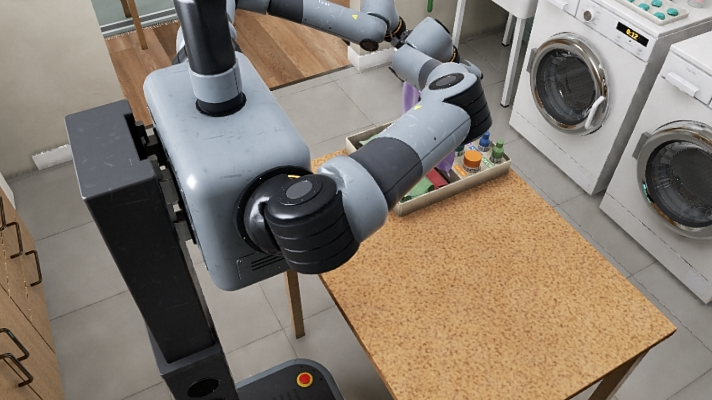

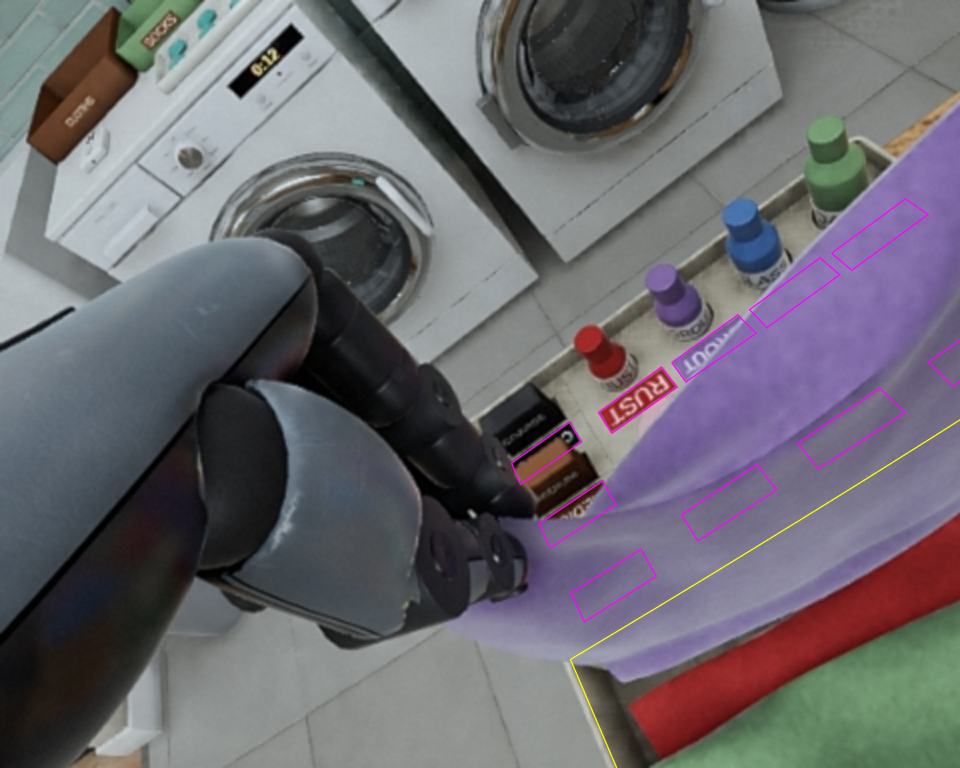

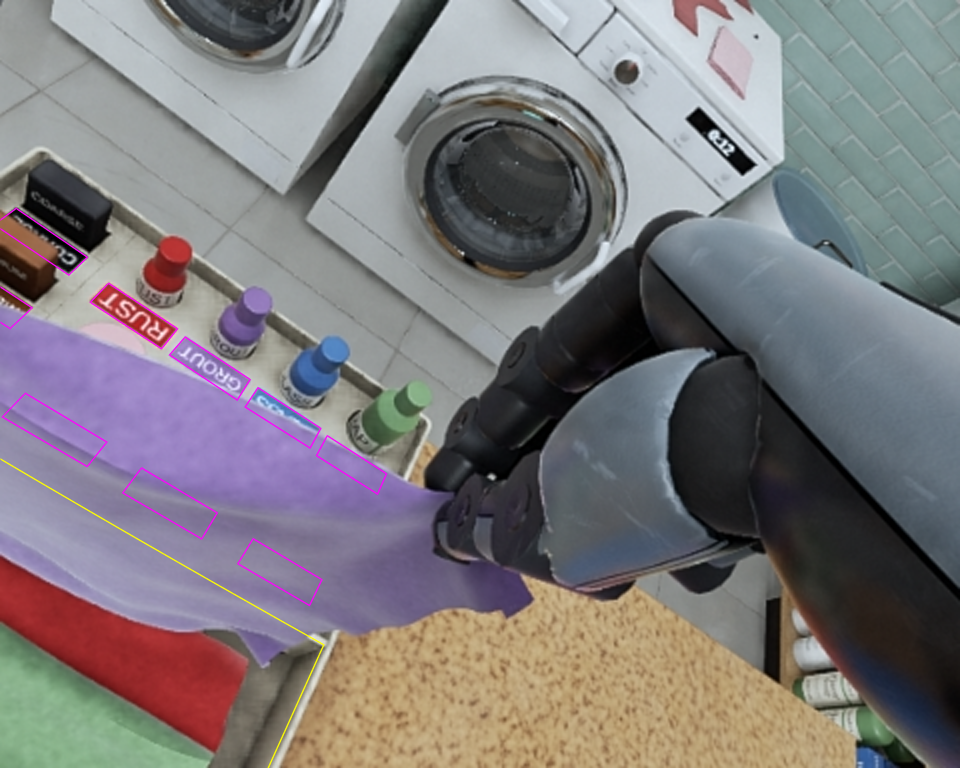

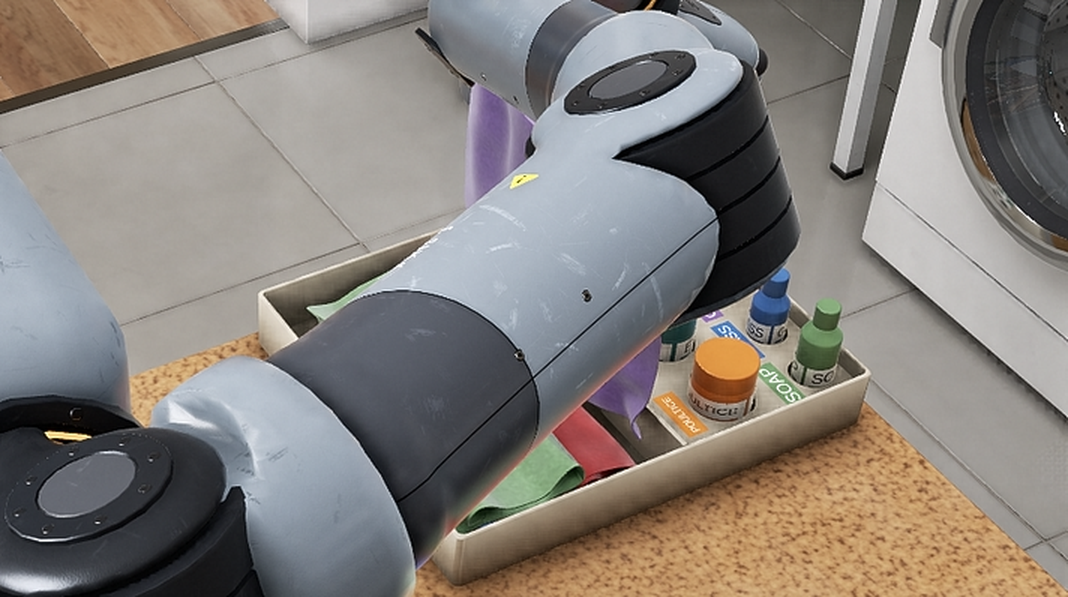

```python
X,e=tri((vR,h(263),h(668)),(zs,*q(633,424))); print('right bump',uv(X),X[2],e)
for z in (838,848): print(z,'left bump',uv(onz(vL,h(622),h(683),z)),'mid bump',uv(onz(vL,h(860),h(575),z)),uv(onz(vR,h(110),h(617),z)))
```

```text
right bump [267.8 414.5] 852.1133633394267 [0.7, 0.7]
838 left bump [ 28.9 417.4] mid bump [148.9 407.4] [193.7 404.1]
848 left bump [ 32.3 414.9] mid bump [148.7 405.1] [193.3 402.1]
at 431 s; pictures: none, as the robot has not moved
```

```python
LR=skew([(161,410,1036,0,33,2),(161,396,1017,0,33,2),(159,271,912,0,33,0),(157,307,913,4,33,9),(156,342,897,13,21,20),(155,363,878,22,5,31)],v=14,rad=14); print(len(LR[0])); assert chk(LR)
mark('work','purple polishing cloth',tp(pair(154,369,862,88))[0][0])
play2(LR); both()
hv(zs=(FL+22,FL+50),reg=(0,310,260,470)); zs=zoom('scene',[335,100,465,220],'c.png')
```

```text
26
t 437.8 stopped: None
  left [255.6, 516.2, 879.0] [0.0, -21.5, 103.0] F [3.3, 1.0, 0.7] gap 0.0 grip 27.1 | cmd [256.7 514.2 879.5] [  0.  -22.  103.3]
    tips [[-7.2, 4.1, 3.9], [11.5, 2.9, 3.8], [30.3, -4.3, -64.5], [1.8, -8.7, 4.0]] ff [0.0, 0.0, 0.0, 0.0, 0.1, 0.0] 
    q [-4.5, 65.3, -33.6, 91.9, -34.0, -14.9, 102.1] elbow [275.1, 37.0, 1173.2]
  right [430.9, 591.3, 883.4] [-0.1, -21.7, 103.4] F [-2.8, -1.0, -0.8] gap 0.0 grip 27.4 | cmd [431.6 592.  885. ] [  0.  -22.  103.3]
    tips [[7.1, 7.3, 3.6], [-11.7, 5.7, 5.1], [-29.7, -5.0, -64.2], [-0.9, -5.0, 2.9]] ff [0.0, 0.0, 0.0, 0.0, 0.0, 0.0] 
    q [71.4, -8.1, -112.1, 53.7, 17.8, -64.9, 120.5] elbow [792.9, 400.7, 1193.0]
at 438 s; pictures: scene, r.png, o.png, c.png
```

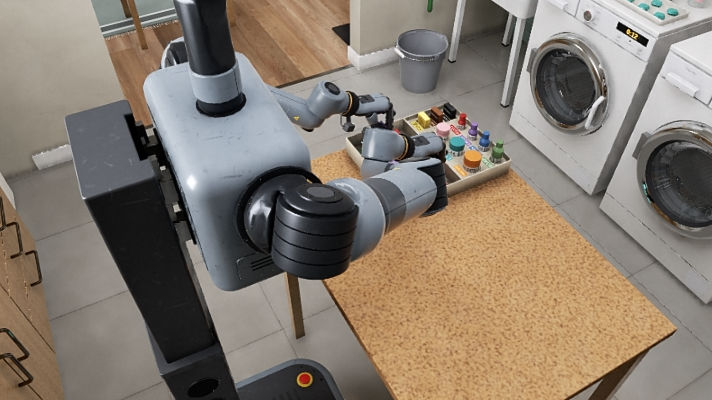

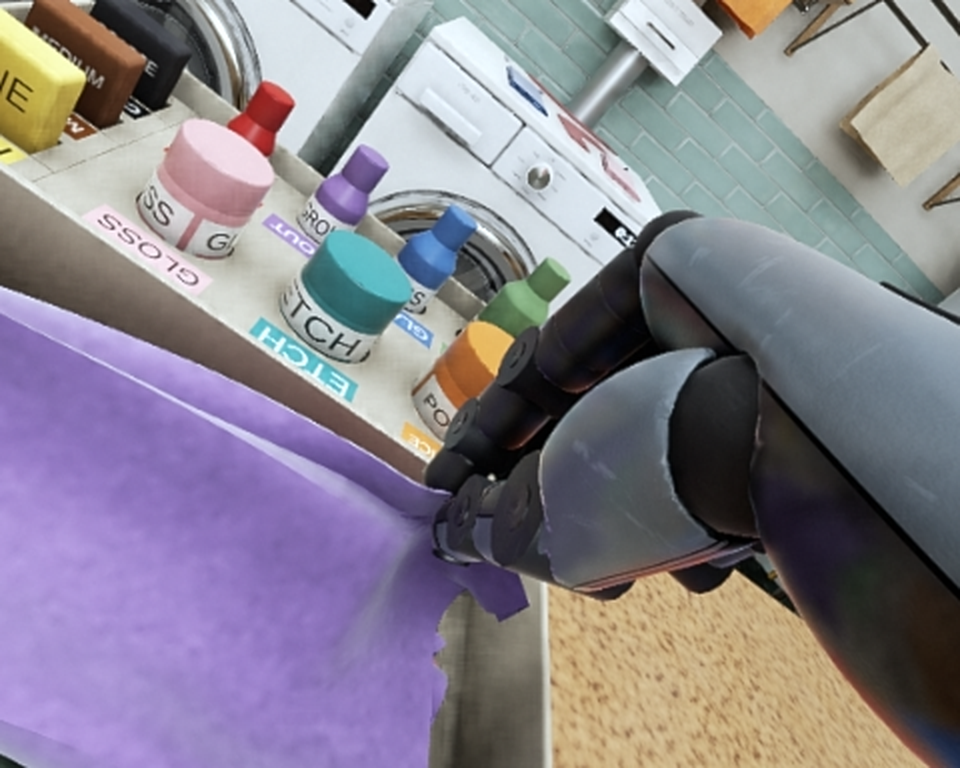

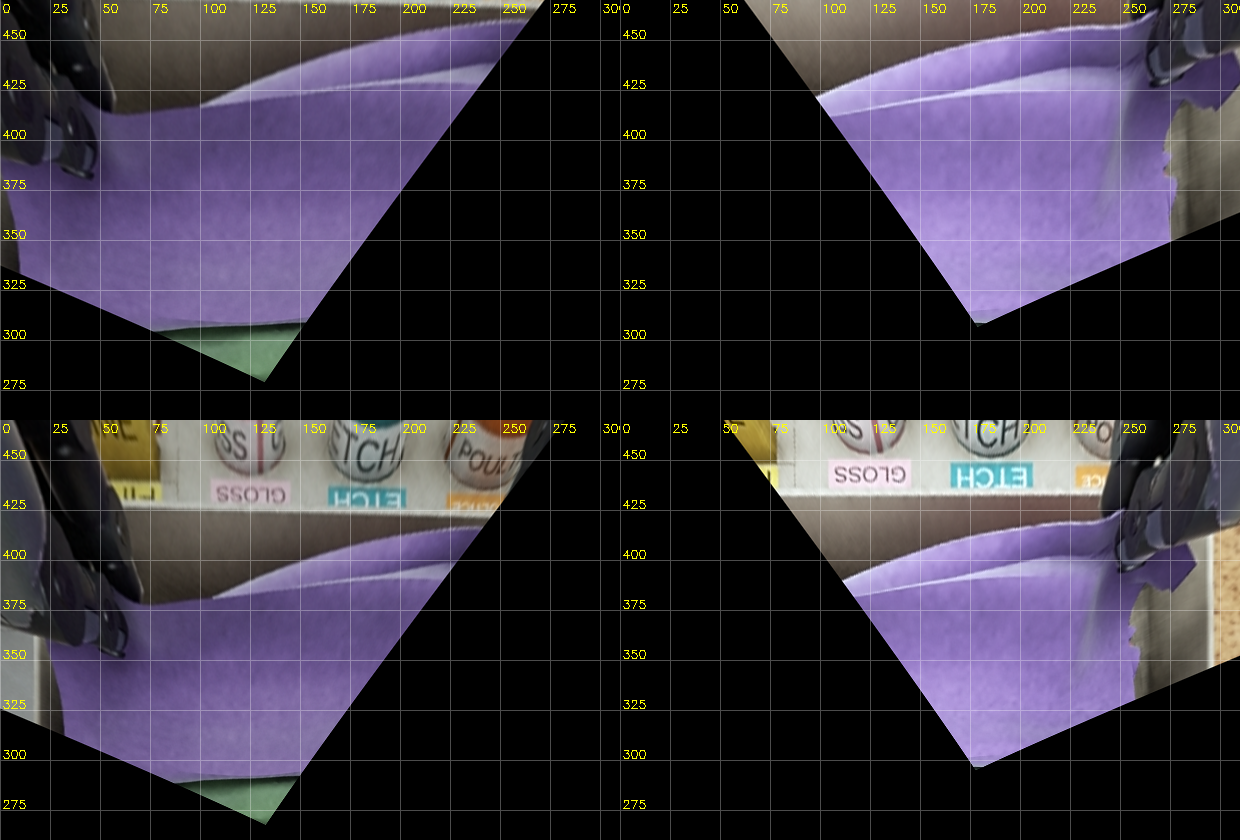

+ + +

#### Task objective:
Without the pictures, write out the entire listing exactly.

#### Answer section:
```python
X,e=tri((vR,h(263),h(668)),(zs,*q(633,424))); print('right bump',uv(X),X[2],e)
for z in (838,848): print(z,'left bump',uv(onz(vL,h(622),h(683),z)),'mid bump',uv(onz(vL,h(860),h(575),z)),uv(onz(vR,h(110),h(617),z)))
```

```text
right bump [267.8 414.5] 852.1133633394267 [0.7, 0.7]
838 left bump [ 28.9 417.4] mid bump [148.9 407.4] [193.7 404.1]
848 left bump [ 32.3 414.9] mid bump [148.7 405.1] [193.3 402.1]
at 431 s; pictures: none, as the robot has not moved
```

```python
LR=skew([(161,410,1036,0,33,2),(161,396,1017,0,33,2),(159,271,912,0,33,0),(157,307,913,4,33,9),(156,342,897,13,21,20),(155,363,878,22,5,31)],v=14,rad=14); print(len(LR[0])); assert chk(LR)
mark('work','purple polishing cloth',tp(pair(154,369,862,88))[0][0])
play2(LR); both()
hv(zs=(FL+22,FL+50),reg=(0,310,260,470)); zs=zoom('scene',[335,100,465,220],'c.png')
```

```text
26
t 437.8 stopped: None
  left [255.6, 516.2, 879.0] [0.0, -21.5, 103.0] F [3.3, 1.0, 0.7] gap 0.0 grip 27.1 | cmd [256.7 514.2 879.5] [  0.  -22.  103.3]
    tips [[-7.2, 4.1, 3.9], [11.5, 2.9, 3.8], [30.3, -4.3, -64.5], [1.8, -8.7, 4.0]] ff [0.0, 0.0, 0.0, 0.0, 0.1, 0.0] 
    q [-4.5, 65.3, -33.6, 91.9, -34.0, -14.9, 102.1] elbow [275.1, 37.0, 1173.2]
  right [430.9, 591.3, 883.4] [-0.1, -21.7, 103.4] F [-2.8, -1.0, -0.8] gap 0.0 grip 27.4 | cmd [431.6 592.  885. ] [  0.  -22.  103.3]
    tips [[7.1, 7.3, 3.6], [-11.7, 5.7, 5.1], [-29.7, -5.0, -64.2], [-0.9, -5.0, 2.9]] ff [0.0, 0.0, 0.0, 0.0, 0.0, 0.0] 
    q [71.4, -8.1, -112.1, 53.7, 17.8, -64.9, 120.5] elbow [792.9, 400.7, 1193.0]
at 438 s; pictures: scene, r.png, o.png, c.png
```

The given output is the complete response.